Воскресенский оставил готовую его всячески обласкать заграницу и вернулся в родную страну. В России в то время только закладывались первые химические заводы, хотя у России был Ломоносов. Традиции русской химической науки жили в университетах. География ранней русской химии – это география университетских центров.
Воскресенский, так же как и его современник, выдающийся русский химик Зинин, начинал путь почти в одиночестве. Оба они ощущали себя центрами зарождения отечественной химической науки.
Один камень может вызвать лавину. Сдвигаясь с места, он увлекает два других, те сдвигают следующие, и скоро грандиозный поток камней грохочет по ущельям. Для того чтобы процесс создания русской химической школы разрастался подобно такой лавине, одному Воскресенскому приходилось читать химию и в университете, и в педагогическом институте, и в институте путей сообщения, и в инженерной академии. Постепенно отбирались ученики: продолжатель дела родоначальника русской физической химии Ломоносова Н. Н. Бекетов, Н. Н. Соколов, Д. И. Менделеев и многие другие, впоследствии любовно называвшие неповоротливого толстяка Воскресенского «дедушкой русской химии».

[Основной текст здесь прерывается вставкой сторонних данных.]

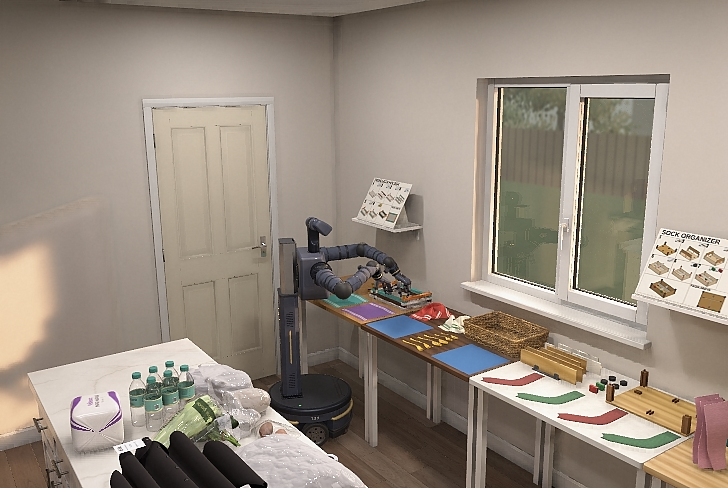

«Дедушка» угадывал таланты с проницательностью большого ученого, каким он, несомненно, и был, и растил их с терпением и страстью крупного педагога. Менделеева роднила с ним бродившая в обоих неистощимая закваска жизнерадостности. «Другие говорили часто о великих трудностях научного дела, – писал Менделеев, увековечивая память своего учителя, – а у Воскресенского мы в лаборатории чаще всего слышали его любимую поговорку: «Не боги горшки обжигают и кирпичи делают». Воскресенский, как и Остроградский, больше всего ценил в своих воспитанниках живую мысль[2].

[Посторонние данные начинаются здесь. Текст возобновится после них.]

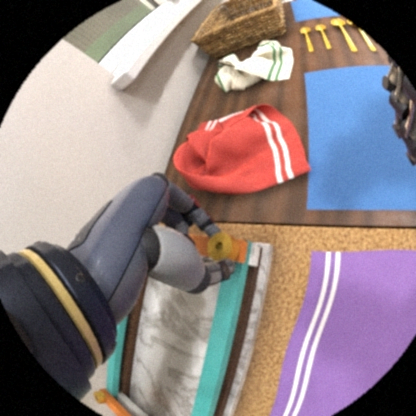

Именно об этом – о собственных исследованиях, о своем участии в раскрытии самых глубоких тайн природы – под влиянием Воскресенского мечтал Менделеев. У него была уже даже собственная маленькая программа дальнейшей работы. Вернее, не программа, а как бы главное устремление, перечень основных вопросов, которые он хотел бы природе задать. Все эти вопросы относились к области химии.